En la crítica lo anterior es demasiado evidente. Por ejemplo, y sin ánimo alguno de defensa: todos sabemos en Chile de quién es hijo y a qué clase social pertenece y adscribe Larraín. Porque una persona que no es de Chile no tiene por qué necesariamente saber que Larraín en No realiza la mirada más aséptica posible de los últimos años de dictadura, negando, entre otras tantas cosas, el papel preponderante de la organización popular en aquellos años para traspasar toda esa carga a Gael García Bernal, que ya debe estar aburrido de hacer de mártir. Pero si tomamos distancia e intentamos levantar la cabeza para mirar otros cineastas con la misma vara, nos perdemos, y así aquella rigurosidad estética-política con la que podemos juzgar aquel bodrio llamado El conde, se desdibuja en la lejanía de otras filmografías/culturas de las que quizás no sabemos lo suficiente. 

O acaso, más allá de la idea que cada uno tenga de cualquier obra, ¿Sabemos si Michel Franco, Nicolás Pereda, Amat Escalante y Tatiana Huezo en México son fresas? ¿Cuándo vemos sus películas, pensamos en la clase?

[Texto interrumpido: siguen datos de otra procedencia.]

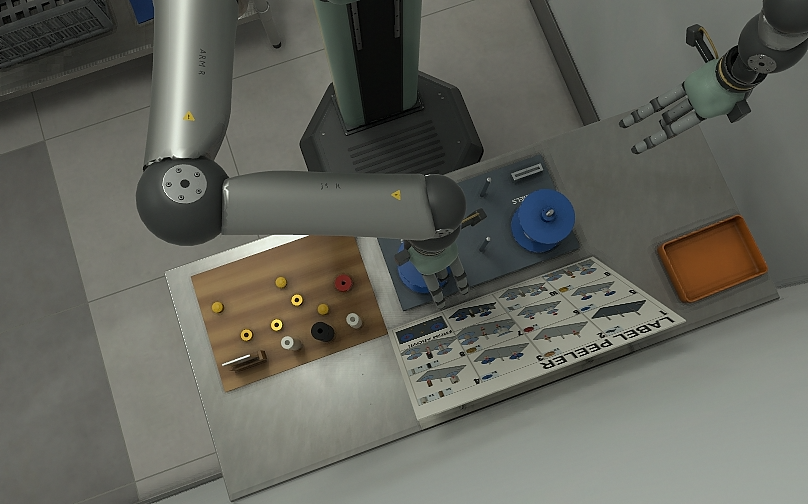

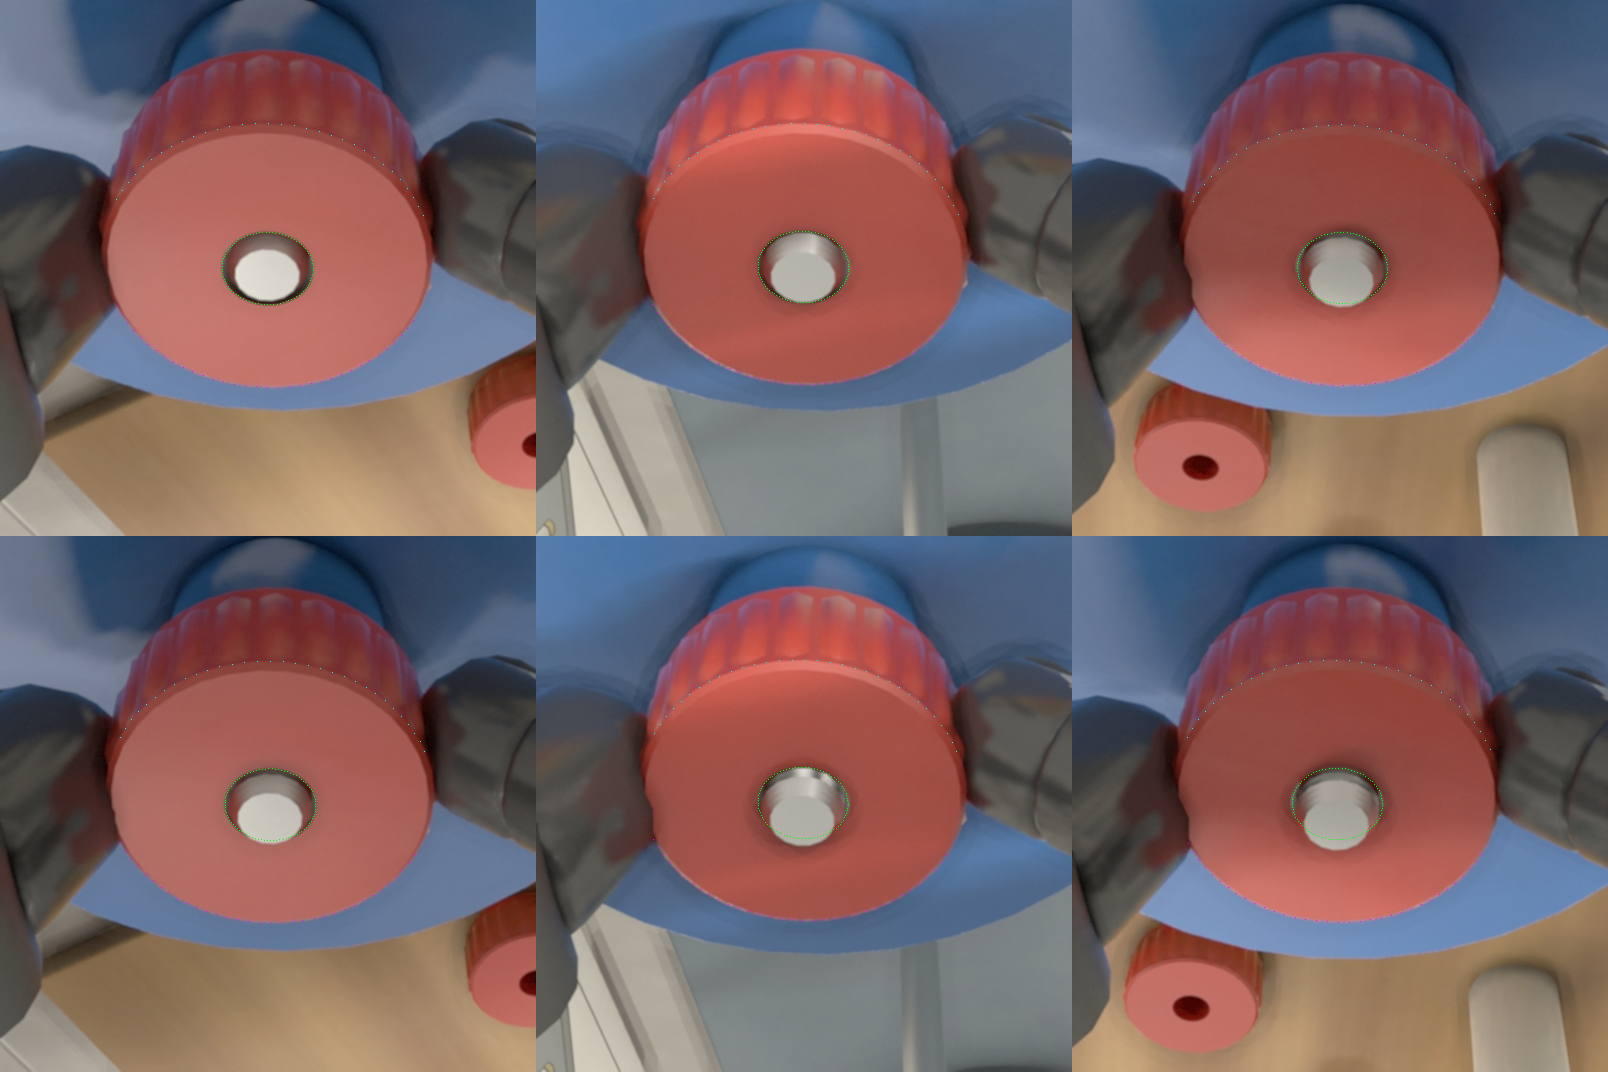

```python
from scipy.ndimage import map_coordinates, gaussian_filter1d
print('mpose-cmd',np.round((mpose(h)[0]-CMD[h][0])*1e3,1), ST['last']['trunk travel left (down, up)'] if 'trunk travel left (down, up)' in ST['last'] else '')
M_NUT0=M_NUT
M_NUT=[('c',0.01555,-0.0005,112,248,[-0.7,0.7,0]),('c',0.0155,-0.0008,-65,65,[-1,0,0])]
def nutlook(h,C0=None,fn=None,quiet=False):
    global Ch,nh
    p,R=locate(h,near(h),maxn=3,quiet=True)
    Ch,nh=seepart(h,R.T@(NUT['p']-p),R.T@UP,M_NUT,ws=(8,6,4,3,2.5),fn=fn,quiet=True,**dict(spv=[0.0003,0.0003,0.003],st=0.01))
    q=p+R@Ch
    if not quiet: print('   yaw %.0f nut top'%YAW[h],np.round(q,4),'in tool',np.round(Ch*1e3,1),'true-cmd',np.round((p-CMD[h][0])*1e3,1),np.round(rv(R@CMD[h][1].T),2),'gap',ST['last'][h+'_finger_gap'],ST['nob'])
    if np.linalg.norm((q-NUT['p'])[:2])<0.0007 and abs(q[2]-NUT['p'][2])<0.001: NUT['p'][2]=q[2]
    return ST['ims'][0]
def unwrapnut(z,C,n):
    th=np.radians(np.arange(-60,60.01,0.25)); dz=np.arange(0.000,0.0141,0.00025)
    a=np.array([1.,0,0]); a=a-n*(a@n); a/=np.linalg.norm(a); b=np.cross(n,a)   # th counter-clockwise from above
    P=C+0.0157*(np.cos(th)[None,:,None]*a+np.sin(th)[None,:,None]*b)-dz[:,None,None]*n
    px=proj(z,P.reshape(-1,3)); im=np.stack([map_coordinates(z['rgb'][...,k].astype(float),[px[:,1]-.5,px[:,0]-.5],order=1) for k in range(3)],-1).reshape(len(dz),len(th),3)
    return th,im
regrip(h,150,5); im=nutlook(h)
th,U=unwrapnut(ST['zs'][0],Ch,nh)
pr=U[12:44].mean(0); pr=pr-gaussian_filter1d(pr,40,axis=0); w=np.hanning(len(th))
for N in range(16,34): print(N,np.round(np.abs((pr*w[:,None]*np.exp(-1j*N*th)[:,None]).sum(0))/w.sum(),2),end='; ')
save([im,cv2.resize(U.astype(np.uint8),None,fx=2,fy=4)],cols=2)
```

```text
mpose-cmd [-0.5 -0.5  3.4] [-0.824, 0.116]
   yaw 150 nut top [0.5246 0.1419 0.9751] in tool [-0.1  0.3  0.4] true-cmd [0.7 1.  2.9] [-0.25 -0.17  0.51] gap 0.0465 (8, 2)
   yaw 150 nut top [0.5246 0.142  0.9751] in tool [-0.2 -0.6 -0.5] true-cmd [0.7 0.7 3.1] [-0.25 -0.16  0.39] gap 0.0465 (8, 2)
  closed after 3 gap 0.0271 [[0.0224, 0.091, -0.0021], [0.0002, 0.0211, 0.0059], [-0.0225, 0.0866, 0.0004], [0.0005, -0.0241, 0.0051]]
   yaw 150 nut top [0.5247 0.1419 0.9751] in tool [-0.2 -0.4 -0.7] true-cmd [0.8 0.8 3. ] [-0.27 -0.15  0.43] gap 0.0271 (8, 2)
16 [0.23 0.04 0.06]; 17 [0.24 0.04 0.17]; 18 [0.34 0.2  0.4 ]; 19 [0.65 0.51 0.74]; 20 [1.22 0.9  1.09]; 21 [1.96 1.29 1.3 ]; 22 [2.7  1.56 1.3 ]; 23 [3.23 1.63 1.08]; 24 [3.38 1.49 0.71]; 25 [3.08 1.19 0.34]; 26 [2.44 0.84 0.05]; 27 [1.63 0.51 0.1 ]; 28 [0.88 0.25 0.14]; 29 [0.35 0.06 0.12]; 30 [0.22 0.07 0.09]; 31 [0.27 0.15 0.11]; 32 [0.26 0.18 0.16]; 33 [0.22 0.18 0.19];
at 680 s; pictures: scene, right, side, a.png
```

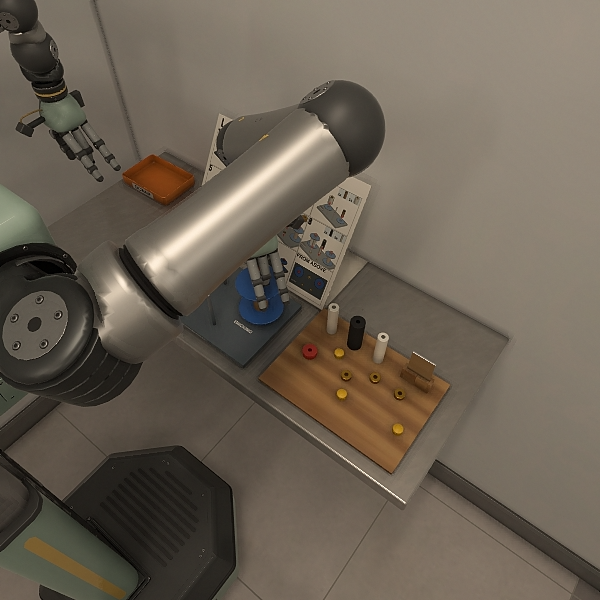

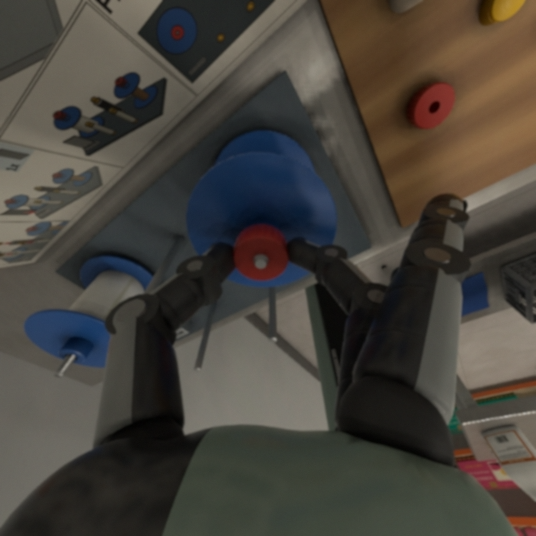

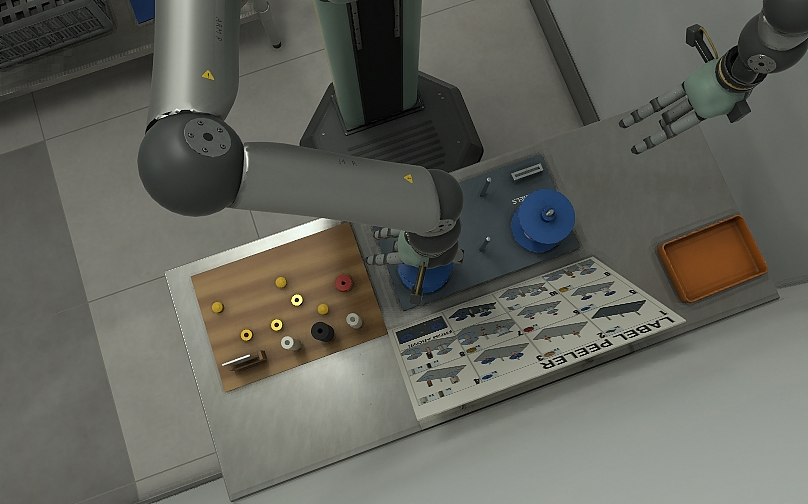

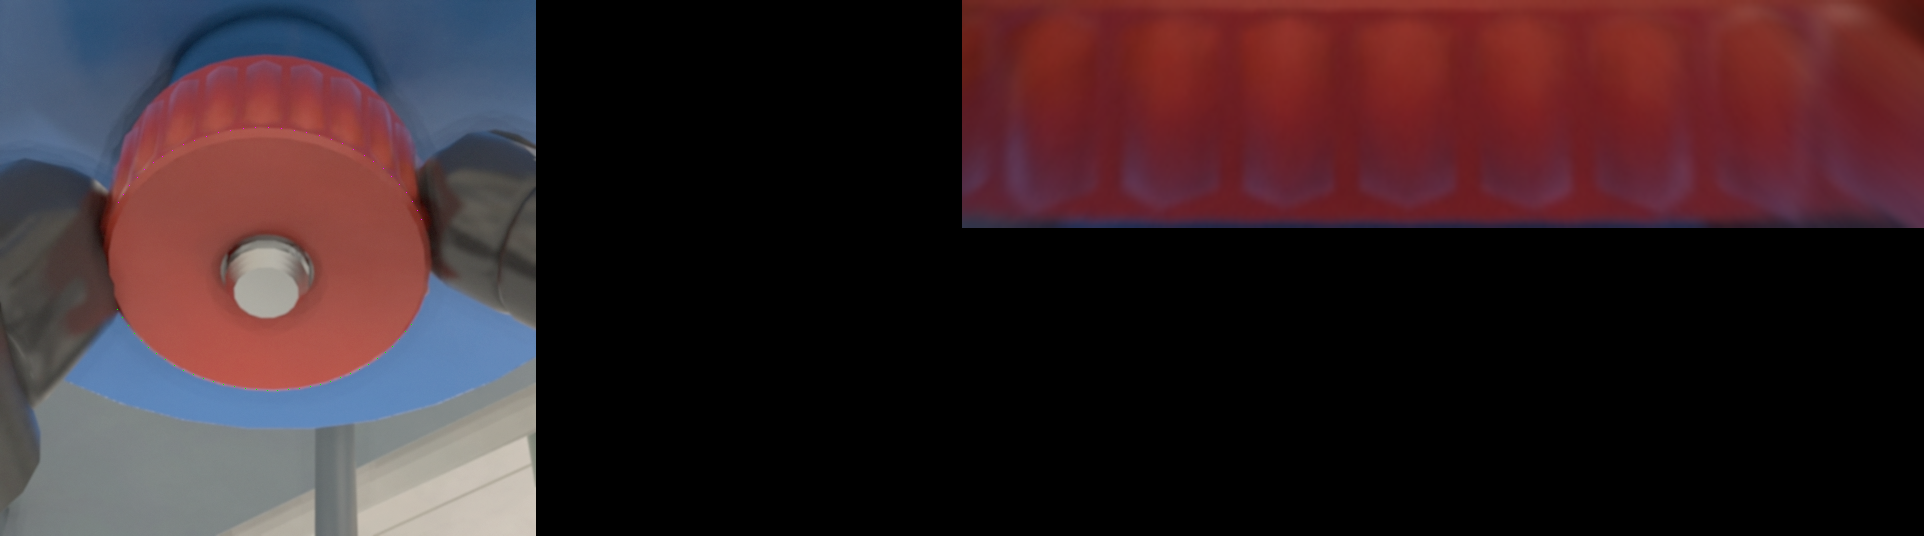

Seguramente no, así como en Chile, respecto a los/as escritores/as sabemos que Simonetti, Gumucio, Viera-Gallo y Camila Gutiérrez claramente son cuicos/as. No señalo esto por mera exposición anecdótica, estoy tratando de ver qué pierde la crítica en aquel punto parcialmente ciego, porque nada de esto determina la obra, por más que la literatura de las personas señaladas no tenga demasiado para contrarrestar lo anterior. Este otro ejemplo quizás sí: Mariano Llinás, Matías Piñeyro, Agustina Comedi, tres cineastas argentinos de evidentes raíces burguesas y/o chetas, pero cuyas películas son completamente diferentes, atractivas e incluso desafiantes, que no es poco. Así como desde esta parte del mundo se podrían decir barbaridades como que “el nuevo cine rumano es todo parecido”, homologando a Radu Jude y a Puiu, por ejemplo, quizás para la crítica rumana ambos cineastas representan maneras totalmente opuestas de hacer cine y representar/exponer la propia cultura. 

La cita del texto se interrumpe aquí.